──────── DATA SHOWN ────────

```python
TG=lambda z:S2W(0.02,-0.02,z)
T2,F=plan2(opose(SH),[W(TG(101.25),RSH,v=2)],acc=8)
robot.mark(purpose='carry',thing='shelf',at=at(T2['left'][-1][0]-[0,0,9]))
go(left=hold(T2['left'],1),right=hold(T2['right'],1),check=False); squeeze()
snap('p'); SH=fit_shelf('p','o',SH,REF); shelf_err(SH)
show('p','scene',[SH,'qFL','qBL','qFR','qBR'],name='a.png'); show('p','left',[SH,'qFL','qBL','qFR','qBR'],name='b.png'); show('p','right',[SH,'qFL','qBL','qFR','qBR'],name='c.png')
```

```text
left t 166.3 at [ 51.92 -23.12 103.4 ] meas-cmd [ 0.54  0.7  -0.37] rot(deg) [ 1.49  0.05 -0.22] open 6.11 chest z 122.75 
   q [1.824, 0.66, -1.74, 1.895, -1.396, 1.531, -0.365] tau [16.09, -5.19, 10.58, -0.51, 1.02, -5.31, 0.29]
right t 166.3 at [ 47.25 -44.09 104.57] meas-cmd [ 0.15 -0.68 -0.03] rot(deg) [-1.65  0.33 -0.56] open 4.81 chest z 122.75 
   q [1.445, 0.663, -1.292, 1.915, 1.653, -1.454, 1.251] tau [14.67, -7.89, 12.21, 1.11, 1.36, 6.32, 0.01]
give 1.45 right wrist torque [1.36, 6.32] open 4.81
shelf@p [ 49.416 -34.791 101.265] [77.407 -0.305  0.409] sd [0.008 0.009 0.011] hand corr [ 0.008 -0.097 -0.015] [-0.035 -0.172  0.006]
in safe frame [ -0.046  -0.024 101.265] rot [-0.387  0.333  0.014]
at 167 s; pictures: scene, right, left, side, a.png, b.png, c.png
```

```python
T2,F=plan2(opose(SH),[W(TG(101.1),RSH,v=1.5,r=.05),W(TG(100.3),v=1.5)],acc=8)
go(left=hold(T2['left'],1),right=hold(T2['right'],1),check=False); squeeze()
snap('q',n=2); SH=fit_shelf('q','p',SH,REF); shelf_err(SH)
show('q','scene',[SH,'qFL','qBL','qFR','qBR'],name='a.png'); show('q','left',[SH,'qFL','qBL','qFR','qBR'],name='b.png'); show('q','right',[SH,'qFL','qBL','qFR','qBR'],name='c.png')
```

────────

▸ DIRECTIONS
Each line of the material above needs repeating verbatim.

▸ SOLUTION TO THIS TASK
```python
TG=lambda z:S2W(0.02,-0.02,z)
T2,F=plan2(opose(SH),[W(TG(101.25),RSH,v=2)],acc=8)
robot.mark(purpose='carry',thing='shelf',at=at(T2['left'][-1][0]-[0,0,9]))
go(left=hold(T2['left'],1),right=hold(T2['right'],1),check=False); squeeze()
snap('p'); SH=fit_shelf('p','o',SH,REF); shelf_err(SH)
show('p','scene',[SH,'qFL','qBL','qFR','qBR'],name='a.png'); show('p','left',[SH,'qFL','qBL','qFR','qBR'],name='b.png'); show('p','right',[SH,'qFL','qBL','qFR','qBR'],name='c.png')
```

```text
left t 166.3 at [ 51.92 -23.12 103.4 ] meas-cmd [ 0.54  0.7  -0.37] rot(deg) [ 1.49  0.05 -0.22] open 6.11 chest z 122.75 
   q [1.824, 0.66, -1.74, 1.895, -1.396, 1.531, -0.365] tau [16.09, -5.19, 10.58, -0.51, 1.02, -5.31, 0.29]
right t 166.3 at [ 47.25 -44.09 104.57] meas-cmd [ 0.15 -0.68 -0.03] rot(deg) [-1.65  0.33 -0.56] open 4.81 chest z 122.75 
   q [1.445, 0.663, -1.292, 1.915, 1.653, -1.454, 1.251] tau [14.67, -7.89, 12.21, 1.11, 1.36, 6.32, 0.01]
give 1.45 right wrist torque [1.36, 6.32] open 4.81
shelf@p [ 49.416 -34.791 101.265] [77.407 -0.305  0.409] sd [0.008 0.009 0.011] hand corr [ 0.008 -0.097 -0.015] [-0.035 -0.172  0.006]
in safe frame [ -0.046  -0.024 101.265] rot [-0.387  0.333  0.014]
at 167 s; pictures: scene, right, left, side, a.png, b.png, c.png
```

```python
T2,F=plan2(opose(SH),[W(TG(101.1),RSH,v=1.5,r=.05),W(TG(100.3),v=1.5)],acc=8)
go(left=hold(T2['left'],1),right=hold(T2['right'],1),check=False); squeeze()
snap('q',n=2); SH=fit_shelf('q','p',SH,REF); shelf_err(SH)
show('q','scene',[SH,'qFL','qBL','qFR','qBR'],name='a.png'); show('q','left',[SH,'qFL','qBL','qFR','qBR'],name='b.png'); show('q','right',[SH,'qFL','qBL','qFR','qBR'],name='c.png')
```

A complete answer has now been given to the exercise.